Many employers make contributions to employees’ HSAs as an added incentive to pick the HDHP. In my case, my employer contributed $2,000 annually, which covered nearly half of my HDHP premiums. That essentially shifts the math even further in favor of the HDHP.

If your employer offers this benefit, it’s like free money—not unlike a 401(k) match. Make sure you’re not leaving it on the table.

A Hidden Retirement Tool

While HSAs are designed for medical expenses, their utility doesn’t stop there. At age 65, you can withdraw HSA funds for any purpose without penalty. You’ll pay ordinary income tax on non-medical withdrawals, just like with a traditional IRA—but you’ll still have enjoyed years (or decades) of tax-free compounding.

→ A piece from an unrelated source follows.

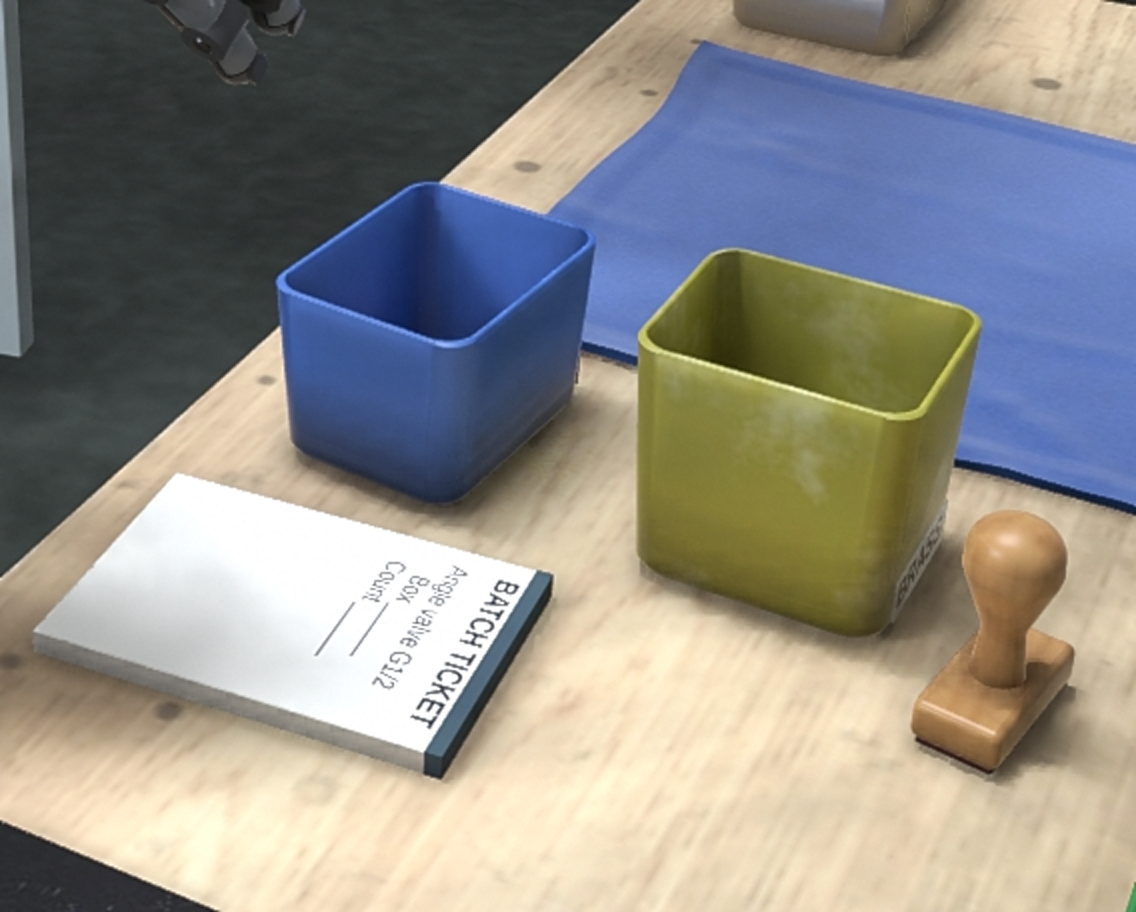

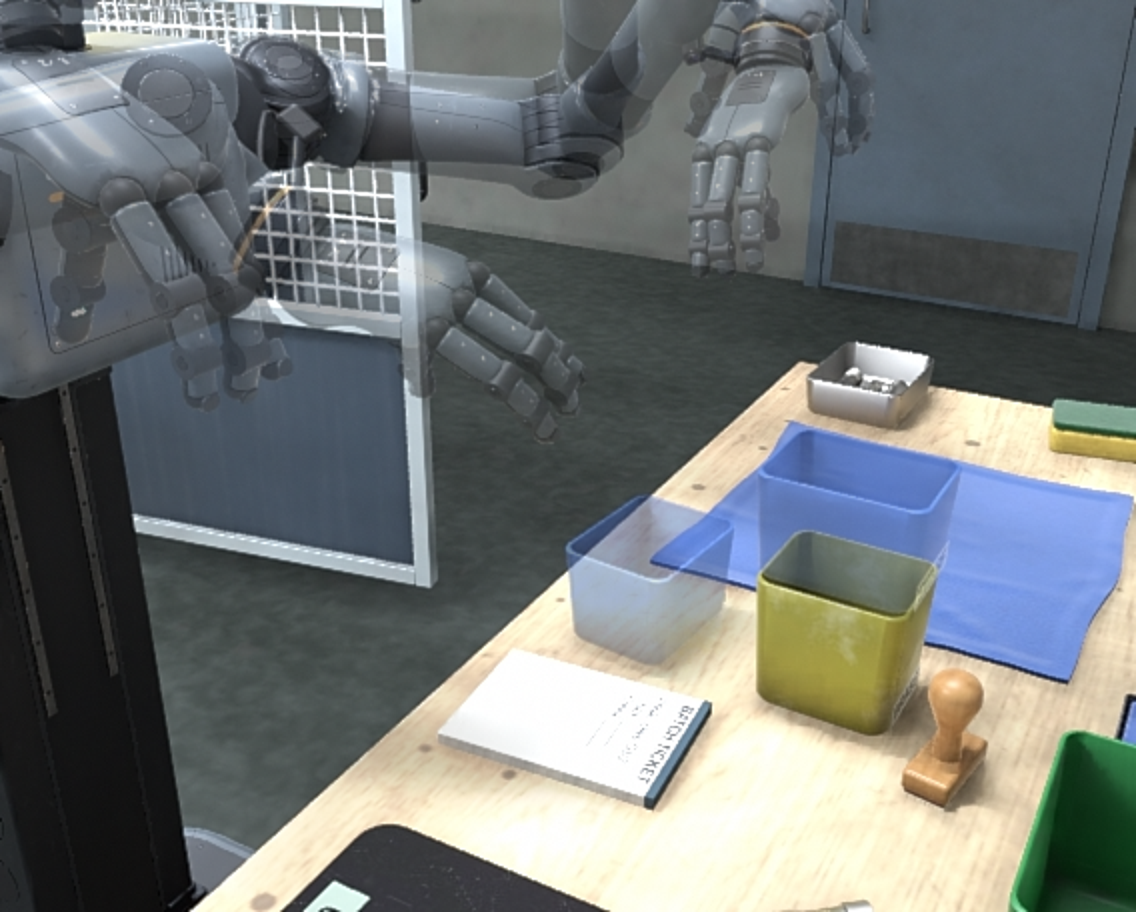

That’s why many people treat their HSA as a “stealth IRA”: paying for current medical expenses out of pocket while letting the HSA balance grow for retirement.

Who Shouldn’t Choose an HDHP?

HDHPs aren’t for everyone. If you expect significant medical expenses every year—say, ongoing treatments, expensive prescriptions, or chronic conditions—the higher deductible might outweigh the premium savings.

Also, if you don’t have any savings and couldn’t cover the cost of a significant medical expense early in the year—before you meet your deductible—this also might not be the plan for you.

However, for those with relatively low or unpredictable healthcare usage, the combination of lower premiums, employer contributions, and the unmatched tax advantages of the HSA usually makes the HDHP the superior option.

Final Thoughts

Health insurance is one of the biggest expenses many families face, and premiums are climbing again in 2025. That makes it critical to approach open enrollment with clear eyes and hard math—not just habit or fear of deductibles.

High-deductible health plans, paired with HSAs, offer a way to reduce costs today while also building long-term wealth. They provide flexibility, powerful tax breaks, and even a backup retirement account.

So, as you sift through your options this open enrollment season, ask yourself: Am I paying more for peace of mind—or am I strategically using the tools available to cut costs and build wealth?